Summary
Processes of instruction are unified in the degree in which they center in the production of good habits of thinking. While we may speak, without error, of the method of thought, the important thing is that thinking is the method of an educative experience. The essentials of method are therefore identical with the essentials of reflection. They are first that the pupil have a genuine situation of experience—that there be a continuous activity in which he is interested for its own sake; secondly, that a genuine problem develop within this situation as a stimulus to thought; third, that he possess the information and make the observations needed to deal with it; fourth, that suggested solutions occur to him which he shall be responsible for developing in an orderly way; fifth, that he have opportunity and occasion to test his ideas by application, to make their meaning clear and to discover for himself their validity.
XIII
The Nature of Method
I
The Unity of Subject Matter and Method
The trinity of school topics is subject matter, methods, and administration or government.

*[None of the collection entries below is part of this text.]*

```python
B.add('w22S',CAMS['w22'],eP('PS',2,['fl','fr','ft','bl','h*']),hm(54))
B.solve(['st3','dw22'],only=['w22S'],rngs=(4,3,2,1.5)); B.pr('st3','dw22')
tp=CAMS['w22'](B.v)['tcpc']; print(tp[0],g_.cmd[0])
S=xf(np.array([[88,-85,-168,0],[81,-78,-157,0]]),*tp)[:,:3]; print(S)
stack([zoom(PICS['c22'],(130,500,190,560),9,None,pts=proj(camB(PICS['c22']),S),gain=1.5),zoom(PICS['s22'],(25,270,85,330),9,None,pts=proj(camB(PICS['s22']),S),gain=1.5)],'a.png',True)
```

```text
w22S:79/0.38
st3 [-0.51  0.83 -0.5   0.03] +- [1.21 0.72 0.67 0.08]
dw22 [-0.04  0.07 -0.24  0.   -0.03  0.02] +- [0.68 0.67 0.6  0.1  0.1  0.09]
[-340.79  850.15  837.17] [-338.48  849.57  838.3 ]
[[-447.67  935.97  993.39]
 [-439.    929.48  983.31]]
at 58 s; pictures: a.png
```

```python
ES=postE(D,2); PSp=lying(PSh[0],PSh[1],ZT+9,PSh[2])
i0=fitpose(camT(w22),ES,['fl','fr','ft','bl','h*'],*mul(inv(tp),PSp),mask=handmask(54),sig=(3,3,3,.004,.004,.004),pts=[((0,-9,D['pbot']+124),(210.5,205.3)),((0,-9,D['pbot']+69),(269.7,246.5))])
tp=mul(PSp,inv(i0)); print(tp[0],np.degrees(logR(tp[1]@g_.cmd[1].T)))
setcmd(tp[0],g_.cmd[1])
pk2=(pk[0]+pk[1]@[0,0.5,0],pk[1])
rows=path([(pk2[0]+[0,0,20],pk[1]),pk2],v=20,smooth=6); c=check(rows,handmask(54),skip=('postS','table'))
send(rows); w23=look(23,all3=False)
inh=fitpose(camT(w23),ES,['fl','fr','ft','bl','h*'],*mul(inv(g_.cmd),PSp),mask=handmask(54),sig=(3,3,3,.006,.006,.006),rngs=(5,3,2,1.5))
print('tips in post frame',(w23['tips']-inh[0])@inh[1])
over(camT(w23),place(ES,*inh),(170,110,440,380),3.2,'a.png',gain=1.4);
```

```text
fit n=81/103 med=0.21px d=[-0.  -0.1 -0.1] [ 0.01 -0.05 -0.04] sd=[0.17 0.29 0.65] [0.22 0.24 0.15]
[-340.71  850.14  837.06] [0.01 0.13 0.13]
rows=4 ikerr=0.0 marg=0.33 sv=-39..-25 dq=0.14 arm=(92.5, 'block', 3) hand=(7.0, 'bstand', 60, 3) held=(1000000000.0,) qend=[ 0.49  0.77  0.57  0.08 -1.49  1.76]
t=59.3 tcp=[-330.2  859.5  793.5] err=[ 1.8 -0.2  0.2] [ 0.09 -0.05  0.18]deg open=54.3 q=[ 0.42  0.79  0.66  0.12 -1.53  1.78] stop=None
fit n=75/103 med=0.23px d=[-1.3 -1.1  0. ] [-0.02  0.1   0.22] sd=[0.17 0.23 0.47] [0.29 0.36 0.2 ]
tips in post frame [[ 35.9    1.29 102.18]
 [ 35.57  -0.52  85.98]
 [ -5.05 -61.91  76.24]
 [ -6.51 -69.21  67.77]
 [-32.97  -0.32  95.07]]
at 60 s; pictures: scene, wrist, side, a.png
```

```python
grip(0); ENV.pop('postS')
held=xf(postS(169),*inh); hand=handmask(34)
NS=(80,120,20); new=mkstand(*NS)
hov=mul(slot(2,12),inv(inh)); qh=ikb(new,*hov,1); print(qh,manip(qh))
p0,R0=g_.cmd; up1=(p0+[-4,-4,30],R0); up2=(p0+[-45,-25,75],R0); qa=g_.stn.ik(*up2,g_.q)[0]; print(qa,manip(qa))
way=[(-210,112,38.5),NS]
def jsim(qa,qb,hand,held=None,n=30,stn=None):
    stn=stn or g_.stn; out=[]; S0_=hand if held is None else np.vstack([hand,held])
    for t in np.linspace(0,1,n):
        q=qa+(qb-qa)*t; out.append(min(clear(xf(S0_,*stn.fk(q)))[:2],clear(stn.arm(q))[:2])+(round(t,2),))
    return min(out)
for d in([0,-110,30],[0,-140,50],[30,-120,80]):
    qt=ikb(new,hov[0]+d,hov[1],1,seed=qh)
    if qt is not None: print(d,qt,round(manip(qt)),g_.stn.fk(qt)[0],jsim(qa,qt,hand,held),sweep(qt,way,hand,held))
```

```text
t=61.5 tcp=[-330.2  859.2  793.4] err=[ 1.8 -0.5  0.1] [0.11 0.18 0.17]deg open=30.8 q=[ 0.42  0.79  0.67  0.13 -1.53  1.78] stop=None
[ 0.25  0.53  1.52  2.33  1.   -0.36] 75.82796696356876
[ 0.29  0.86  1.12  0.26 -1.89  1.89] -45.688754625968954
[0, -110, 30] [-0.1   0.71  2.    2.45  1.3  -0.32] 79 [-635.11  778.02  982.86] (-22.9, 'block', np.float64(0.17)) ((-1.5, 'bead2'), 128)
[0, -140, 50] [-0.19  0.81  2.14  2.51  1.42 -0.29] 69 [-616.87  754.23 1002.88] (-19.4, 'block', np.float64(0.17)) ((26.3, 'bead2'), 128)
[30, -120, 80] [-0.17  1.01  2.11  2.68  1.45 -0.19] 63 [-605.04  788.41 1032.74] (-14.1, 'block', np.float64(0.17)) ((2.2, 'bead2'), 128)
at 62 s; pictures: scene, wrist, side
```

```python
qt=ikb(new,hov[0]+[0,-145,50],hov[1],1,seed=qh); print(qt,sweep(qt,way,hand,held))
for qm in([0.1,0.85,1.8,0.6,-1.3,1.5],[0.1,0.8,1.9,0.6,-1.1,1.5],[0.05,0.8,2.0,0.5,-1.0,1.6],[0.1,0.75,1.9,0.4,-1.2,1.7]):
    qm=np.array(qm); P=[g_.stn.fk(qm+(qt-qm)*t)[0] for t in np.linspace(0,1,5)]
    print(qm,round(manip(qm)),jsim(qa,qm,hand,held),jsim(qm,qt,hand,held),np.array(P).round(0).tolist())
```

We have been concerned with the two former in recent chapters. It remains to disentangle them from the context in which they have been referred to, and discuss explicitly their nature. We shall begin with the topic of method, since that lies closest to the considerations of the last chapter. Before taking it up, it may be well, however, to call express attention to one implication of our theory; the connection of subject matter and method with each other. The idea that mind and the world of things and persons are two separate and independent realms—a theory which philosophically is known as dualism—carries with it the conclusion that method and subject matter of instruction are separate affairs. Subject matter then becomes a ready-made systematized classification of the facts and principles of the world of nature and man. Method then has for its province a consideration of the ways in which this antecedent subject matter may be best presented to and impressed upon the mind; or, a consideration of the ways in which the mind may be externally brought to bear upon the matter so as to facilitate its acquisition and possession. In theory, at least, one might deduce from a science of the mind as something existing by itself a complete theory of methods of learning, with no knowledge of the subjects to which the methods are to be applied. Since many who are actually most proficient in various branches of subject matter are wholly innocent of these methods, this state of affairs gives opportunity for the retort that pedagogy, as an alleged science of methods of the mind in learning, is futile;—a mere screen for concealing the necessity a teacher is under of profound and accurate acquaintance with the subject in hand.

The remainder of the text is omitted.